Josh fica me olhando pelo reflexo do espelho, está me ajudando a ficar em pé com menos força. Começo a sentir vergonha, ele já me viu antes, sabe que eu jamais optaria por ficar desse jeito. Sabe que se eu pudesse estaria com os olhos brilhando como antes.
- Não leve o espelho tão a sério.- Sussurra passando a mão por meu braço.- A doença fica aparente demais, você tem que saber que é mais do que só um rostinho bonito.
- Eu só queria poder olhar pra mim e poder sentir um pouco de paz, mas quando me vejo só sinto angústia.
- Vamos subir.- Diz tirando suas mãos de mim.
- Subir?
-A noite está linda, tenho certeza que vai amar a vista lá de cima.
- Você não pode ficar parando de trabalhar assim Josh.
- Não estou mais trabalhando, já fizemos a troca de turnos.
- Eu preciso avisar a minha mãe, ela vai chegar aqui e não vai encontrar ninguém.
- Sua mãe está resolvendo as coisas para você poder sair da UTI, temos tempo.
- Então acho que podemos ir.- Digo caminhando até a maca.
- Só temos um problema.
- Que seria?
- Não dá para ir o percurso inteiro com a cadeira, você vai ter que dar alguns passos a mais do que só para o banheiro.
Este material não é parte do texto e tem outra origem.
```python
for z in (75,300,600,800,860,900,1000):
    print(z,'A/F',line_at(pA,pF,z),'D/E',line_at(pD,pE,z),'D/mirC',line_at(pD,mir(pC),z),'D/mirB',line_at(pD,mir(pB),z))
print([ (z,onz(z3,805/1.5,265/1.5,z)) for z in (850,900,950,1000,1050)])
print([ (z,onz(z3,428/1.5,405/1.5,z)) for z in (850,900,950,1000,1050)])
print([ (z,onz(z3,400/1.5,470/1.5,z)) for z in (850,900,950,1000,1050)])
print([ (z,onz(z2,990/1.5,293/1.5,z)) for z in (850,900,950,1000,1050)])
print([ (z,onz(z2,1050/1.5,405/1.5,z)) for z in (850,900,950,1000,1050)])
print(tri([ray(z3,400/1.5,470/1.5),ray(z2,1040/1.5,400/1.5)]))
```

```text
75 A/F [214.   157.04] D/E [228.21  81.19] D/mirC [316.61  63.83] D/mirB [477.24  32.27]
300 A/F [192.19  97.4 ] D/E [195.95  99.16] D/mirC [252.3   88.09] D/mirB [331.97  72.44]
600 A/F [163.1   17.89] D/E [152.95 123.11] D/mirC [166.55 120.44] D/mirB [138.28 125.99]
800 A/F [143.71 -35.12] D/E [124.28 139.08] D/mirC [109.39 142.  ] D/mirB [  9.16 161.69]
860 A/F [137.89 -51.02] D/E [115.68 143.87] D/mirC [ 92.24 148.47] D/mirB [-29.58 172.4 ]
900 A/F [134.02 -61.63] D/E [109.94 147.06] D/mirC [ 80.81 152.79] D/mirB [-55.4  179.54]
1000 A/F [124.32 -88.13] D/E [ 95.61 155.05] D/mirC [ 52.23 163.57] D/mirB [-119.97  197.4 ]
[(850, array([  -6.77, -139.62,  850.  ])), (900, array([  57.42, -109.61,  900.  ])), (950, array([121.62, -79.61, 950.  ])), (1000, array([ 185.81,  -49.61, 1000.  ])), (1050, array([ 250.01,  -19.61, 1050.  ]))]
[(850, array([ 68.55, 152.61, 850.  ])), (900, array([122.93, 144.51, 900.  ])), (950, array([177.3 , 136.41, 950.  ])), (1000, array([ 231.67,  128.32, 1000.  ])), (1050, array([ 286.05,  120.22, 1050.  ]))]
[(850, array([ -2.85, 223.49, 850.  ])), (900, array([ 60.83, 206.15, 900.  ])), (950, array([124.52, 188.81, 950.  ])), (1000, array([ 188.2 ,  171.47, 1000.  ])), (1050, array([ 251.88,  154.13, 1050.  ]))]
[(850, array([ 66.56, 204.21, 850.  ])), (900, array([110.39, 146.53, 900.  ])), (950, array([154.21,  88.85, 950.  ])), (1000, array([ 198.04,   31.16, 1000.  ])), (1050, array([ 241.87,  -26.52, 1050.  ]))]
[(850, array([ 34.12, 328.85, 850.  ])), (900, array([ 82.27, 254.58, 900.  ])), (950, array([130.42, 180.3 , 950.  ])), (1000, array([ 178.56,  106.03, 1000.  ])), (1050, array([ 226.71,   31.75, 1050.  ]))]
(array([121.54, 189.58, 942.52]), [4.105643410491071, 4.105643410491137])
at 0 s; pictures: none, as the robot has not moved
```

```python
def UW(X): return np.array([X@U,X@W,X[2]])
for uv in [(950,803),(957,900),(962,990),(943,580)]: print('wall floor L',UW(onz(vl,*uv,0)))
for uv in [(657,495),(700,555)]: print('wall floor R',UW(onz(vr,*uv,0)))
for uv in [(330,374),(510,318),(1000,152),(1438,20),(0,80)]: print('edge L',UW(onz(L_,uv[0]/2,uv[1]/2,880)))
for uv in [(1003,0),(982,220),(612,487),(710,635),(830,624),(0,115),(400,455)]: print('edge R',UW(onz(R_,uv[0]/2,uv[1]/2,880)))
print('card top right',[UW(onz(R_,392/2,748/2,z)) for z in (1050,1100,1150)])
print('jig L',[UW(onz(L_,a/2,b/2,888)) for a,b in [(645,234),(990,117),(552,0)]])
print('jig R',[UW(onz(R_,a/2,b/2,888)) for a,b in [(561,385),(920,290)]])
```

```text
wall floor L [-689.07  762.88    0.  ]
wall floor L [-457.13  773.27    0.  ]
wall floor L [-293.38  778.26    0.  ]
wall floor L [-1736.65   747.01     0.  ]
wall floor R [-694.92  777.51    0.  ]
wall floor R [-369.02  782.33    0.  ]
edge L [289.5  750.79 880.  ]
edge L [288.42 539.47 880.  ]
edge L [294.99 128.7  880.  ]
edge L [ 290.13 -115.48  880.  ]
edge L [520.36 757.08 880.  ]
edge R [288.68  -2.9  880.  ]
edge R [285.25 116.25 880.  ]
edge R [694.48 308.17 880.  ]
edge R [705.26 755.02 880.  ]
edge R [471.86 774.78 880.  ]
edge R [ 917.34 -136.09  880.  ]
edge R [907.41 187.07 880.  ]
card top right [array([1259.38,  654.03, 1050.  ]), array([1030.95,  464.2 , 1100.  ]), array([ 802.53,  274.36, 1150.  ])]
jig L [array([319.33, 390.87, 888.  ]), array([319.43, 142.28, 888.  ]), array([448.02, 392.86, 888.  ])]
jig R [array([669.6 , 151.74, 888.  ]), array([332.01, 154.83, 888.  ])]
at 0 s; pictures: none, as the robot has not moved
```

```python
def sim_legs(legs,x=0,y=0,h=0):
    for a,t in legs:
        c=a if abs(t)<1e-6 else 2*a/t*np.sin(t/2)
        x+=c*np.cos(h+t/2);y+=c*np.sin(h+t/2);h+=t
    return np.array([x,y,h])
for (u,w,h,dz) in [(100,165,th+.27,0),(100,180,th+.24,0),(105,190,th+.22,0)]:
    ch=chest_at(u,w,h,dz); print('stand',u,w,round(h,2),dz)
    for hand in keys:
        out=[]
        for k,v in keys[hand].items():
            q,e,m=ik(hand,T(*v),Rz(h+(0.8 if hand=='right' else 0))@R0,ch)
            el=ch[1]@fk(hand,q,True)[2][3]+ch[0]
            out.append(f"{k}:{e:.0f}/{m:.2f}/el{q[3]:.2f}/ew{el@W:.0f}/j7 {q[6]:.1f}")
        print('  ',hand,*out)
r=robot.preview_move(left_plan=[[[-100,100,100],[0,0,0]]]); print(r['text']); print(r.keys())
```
- Se você acha que vale o esforço, só vamos doutor.
Parece que seus olhos brilham orgulhosos pela minha decisão. Se ele soubesse o quanto é cansativo querer fazer algo e não poder por estar fraca demais.
★★★
- Aonde vocês dois pensam que estão indo?- Noah pergunta ao entrar no elevador e apertar o botão do segundo andar.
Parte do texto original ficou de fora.